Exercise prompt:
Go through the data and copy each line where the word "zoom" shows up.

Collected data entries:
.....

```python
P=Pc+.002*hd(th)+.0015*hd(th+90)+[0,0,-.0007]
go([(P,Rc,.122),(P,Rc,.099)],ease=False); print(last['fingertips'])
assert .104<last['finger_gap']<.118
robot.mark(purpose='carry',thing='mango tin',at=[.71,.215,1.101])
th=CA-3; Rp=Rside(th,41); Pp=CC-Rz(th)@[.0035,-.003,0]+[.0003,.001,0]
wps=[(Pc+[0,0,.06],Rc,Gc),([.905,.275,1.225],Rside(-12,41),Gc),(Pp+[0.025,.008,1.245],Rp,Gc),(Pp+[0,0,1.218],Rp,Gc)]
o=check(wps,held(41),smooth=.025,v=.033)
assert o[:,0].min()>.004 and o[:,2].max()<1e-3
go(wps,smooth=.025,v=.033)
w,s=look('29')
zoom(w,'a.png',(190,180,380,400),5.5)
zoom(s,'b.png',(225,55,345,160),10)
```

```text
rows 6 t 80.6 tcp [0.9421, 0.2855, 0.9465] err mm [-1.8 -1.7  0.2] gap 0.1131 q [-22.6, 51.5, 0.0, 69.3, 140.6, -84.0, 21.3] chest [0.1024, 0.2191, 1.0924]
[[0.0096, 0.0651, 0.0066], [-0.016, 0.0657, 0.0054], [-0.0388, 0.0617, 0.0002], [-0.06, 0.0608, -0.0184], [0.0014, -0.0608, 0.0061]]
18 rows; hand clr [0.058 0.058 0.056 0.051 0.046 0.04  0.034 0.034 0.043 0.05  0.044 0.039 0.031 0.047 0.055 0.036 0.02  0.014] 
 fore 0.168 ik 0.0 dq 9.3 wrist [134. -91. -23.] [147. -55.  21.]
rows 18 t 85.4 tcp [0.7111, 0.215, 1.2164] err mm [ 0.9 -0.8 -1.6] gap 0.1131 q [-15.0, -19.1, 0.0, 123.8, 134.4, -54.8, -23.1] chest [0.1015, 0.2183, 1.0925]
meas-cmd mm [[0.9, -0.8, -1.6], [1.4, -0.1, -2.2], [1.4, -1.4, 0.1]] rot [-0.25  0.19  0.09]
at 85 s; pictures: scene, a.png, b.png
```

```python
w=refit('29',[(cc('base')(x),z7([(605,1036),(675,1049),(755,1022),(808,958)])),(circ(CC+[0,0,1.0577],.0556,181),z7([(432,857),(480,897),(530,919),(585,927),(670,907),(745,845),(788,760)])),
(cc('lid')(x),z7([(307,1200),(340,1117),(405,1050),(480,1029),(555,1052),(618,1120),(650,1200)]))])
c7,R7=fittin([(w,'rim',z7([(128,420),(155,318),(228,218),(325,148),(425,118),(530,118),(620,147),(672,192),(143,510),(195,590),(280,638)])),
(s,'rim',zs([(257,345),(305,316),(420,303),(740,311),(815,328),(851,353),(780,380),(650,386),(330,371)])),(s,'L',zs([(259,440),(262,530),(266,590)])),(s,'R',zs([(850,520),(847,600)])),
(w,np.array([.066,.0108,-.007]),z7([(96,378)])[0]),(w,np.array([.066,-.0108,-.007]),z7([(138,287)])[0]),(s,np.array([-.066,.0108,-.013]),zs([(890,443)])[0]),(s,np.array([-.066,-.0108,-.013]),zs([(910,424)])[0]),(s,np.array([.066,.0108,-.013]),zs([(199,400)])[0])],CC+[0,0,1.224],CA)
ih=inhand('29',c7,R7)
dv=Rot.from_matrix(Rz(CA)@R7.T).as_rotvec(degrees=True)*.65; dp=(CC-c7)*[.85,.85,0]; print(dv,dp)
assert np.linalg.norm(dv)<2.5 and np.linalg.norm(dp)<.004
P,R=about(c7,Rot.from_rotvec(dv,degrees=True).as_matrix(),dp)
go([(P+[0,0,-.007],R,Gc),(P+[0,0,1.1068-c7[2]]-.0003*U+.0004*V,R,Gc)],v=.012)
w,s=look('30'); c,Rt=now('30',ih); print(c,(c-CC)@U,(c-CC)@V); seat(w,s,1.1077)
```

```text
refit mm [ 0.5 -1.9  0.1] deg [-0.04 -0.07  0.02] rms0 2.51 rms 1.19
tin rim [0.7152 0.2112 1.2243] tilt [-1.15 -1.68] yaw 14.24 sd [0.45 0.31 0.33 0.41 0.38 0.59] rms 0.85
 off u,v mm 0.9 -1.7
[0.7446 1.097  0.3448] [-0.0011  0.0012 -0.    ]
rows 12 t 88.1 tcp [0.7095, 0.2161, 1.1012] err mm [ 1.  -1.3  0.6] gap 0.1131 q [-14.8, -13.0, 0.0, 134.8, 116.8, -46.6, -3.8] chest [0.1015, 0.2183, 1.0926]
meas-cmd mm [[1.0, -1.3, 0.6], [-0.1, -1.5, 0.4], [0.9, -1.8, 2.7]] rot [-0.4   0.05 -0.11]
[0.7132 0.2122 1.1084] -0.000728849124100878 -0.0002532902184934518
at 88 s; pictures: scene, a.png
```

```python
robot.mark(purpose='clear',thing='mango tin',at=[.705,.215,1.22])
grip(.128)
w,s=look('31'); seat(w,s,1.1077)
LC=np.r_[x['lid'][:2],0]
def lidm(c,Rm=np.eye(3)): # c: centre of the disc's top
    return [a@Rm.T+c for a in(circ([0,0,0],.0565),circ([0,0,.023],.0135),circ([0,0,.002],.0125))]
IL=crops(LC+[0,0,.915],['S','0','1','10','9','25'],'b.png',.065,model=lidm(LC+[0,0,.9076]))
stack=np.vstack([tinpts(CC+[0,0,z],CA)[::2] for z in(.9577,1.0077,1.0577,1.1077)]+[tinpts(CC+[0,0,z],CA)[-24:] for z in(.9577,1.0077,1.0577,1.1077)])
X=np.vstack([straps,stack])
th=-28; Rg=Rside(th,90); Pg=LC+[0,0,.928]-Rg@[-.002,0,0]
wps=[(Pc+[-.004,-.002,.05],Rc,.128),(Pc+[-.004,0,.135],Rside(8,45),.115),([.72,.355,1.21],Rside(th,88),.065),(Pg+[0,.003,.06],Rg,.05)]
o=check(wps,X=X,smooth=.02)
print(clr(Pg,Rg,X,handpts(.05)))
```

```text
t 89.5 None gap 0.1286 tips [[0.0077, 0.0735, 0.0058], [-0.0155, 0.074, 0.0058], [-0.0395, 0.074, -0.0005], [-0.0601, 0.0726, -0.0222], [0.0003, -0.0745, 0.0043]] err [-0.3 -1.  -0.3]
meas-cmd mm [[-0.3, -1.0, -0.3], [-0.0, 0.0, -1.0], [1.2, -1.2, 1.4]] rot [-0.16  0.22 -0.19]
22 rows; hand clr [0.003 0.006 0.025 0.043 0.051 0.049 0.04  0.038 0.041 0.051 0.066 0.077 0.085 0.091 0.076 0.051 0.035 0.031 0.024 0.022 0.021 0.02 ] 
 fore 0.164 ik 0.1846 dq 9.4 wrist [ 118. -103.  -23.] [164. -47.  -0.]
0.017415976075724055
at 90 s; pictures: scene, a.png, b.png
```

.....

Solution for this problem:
zoom(w,'a.png',(190,180,380,400),5.5)
zoom(s,'b.png',(225,55,345,160),10)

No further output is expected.